My reviewer criteria. I like light, entertaining novels. I like smaller scale stories rather than epics. I like character focused novels featuring pleasant characters, with a minimum number of unpleasant ones. I greatly value clever and witty writing. I like first person, or close third person narratives. I dislike a lot of "head jumping" between POVs and flashbacks. I want a story, not a puzzle. While I am not opposed to violence, I dislike gore for the sake of gore. I find long and elaborate fight, action, and battle sequences tedious. Plot holes and things that happen for the convenience of the author annoy me. And I fear I'm a born critic in that I don't mind pointing out what I don't like in a story. However, I lay no claim to be the final arbitrator of style and taste, you need to decide for yourself what you like or dislike in a book.

Your opinions are always welcome. Comment below. 

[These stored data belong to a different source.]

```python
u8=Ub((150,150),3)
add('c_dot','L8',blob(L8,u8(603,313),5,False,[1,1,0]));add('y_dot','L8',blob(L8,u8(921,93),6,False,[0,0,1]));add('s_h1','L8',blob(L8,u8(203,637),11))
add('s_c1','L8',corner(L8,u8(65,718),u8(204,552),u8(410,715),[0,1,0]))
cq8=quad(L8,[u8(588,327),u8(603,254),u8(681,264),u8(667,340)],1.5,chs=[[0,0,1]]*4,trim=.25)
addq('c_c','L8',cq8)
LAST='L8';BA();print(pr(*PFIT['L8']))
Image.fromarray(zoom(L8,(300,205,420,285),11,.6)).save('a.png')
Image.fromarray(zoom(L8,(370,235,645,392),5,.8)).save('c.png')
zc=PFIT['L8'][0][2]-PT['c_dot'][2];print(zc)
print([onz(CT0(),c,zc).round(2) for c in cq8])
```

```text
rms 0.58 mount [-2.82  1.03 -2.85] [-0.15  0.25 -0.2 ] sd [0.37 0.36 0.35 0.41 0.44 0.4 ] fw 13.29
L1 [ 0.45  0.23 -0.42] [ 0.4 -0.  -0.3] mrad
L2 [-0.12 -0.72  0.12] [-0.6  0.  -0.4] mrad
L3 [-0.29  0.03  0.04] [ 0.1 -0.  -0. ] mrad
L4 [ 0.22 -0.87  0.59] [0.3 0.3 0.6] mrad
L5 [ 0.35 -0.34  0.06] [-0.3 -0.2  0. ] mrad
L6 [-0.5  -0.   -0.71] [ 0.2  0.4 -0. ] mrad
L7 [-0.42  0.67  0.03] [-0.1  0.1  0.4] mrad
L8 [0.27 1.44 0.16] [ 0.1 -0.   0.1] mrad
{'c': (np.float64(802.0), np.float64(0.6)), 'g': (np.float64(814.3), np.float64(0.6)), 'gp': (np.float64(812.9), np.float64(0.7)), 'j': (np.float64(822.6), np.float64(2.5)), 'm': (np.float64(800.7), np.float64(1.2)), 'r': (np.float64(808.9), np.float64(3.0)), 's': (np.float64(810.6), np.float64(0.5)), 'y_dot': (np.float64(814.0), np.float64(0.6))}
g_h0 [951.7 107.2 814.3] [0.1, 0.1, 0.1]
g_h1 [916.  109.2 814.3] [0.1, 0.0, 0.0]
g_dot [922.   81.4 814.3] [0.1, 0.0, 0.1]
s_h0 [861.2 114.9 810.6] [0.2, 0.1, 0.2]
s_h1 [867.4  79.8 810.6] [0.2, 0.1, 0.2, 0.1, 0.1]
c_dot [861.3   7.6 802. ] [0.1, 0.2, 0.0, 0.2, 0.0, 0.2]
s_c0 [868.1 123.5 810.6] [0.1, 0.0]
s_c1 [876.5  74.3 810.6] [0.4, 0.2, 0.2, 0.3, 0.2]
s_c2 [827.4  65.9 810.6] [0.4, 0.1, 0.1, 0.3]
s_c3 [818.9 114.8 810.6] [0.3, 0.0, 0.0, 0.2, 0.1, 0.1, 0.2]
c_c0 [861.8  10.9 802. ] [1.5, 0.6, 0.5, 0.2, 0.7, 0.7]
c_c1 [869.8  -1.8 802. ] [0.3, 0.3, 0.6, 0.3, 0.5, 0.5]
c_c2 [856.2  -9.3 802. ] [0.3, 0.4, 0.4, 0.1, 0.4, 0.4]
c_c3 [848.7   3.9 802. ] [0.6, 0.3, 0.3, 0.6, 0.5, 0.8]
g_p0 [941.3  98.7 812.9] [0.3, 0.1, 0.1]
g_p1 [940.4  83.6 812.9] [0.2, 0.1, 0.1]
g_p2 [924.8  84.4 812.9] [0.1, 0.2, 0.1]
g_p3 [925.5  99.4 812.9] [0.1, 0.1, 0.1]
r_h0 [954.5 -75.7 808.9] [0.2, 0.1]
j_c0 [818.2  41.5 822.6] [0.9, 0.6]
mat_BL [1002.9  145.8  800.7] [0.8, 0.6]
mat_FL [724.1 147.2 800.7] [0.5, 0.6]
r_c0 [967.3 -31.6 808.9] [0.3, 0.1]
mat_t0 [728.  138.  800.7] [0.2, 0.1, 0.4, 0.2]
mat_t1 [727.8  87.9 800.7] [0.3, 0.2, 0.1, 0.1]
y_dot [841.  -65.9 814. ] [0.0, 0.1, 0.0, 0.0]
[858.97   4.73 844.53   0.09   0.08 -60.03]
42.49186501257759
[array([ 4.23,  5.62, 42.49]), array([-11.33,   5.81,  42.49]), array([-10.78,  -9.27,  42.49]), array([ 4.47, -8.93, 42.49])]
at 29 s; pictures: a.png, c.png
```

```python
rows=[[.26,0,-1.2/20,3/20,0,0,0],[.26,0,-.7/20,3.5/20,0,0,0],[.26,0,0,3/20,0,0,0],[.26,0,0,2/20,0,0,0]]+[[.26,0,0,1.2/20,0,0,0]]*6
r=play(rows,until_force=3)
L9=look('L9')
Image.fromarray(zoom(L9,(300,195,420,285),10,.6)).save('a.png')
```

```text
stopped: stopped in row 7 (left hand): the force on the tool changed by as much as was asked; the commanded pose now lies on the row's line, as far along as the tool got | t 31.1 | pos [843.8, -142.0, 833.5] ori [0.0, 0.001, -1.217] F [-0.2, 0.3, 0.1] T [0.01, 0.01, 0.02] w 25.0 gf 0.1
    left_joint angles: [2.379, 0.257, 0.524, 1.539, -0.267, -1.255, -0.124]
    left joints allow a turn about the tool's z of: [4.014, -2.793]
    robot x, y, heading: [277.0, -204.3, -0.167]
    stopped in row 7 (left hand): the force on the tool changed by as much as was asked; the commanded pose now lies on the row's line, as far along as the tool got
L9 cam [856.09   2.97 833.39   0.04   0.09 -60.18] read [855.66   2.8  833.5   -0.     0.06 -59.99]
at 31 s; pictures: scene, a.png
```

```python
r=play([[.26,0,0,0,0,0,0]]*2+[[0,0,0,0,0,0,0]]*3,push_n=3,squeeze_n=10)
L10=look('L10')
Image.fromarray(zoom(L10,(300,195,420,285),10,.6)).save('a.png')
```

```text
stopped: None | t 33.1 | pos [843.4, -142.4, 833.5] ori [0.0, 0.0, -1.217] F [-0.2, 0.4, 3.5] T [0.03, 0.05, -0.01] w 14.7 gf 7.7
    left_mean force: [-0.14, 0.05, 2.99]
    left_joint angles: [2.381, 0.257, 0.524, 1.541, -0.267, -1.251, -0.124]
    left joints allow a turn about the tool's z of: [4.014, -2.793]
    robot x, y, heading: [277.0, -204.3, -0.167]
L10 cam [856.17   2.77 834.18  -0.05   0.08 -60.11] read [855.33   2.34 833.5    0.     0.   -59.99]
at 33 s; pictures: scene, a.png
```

Bel Lamington by D E Stevenson  C

This book relates the life of the title character during a six month period. Bel is a twenty-something (four?) year old womanHer parents were killed in a car crash, so she was raised by an aunt in the country. When her aunt died, she inherited just enough money to learn how to be a secretary to make an independent living. For two years she has been working for an importer in London as a typist, and eventually as the personal secretary of one of the partners in the firm. Lonely in the city, she still yearns for the country, and, like the cover art shows, had made a rooftop garden out one of her windows. There she meets a painter, who found his way there because he likes to climb mountains, and when in cities, climbs buildings and roofs. He talks her into posing for a painting. She briefly falls in love with him... and from there, has a variety of other experiences and trials at work and in her life, of which I won't spoil. It is a nice snapshot of the life of a single woman in London in the late 1950's.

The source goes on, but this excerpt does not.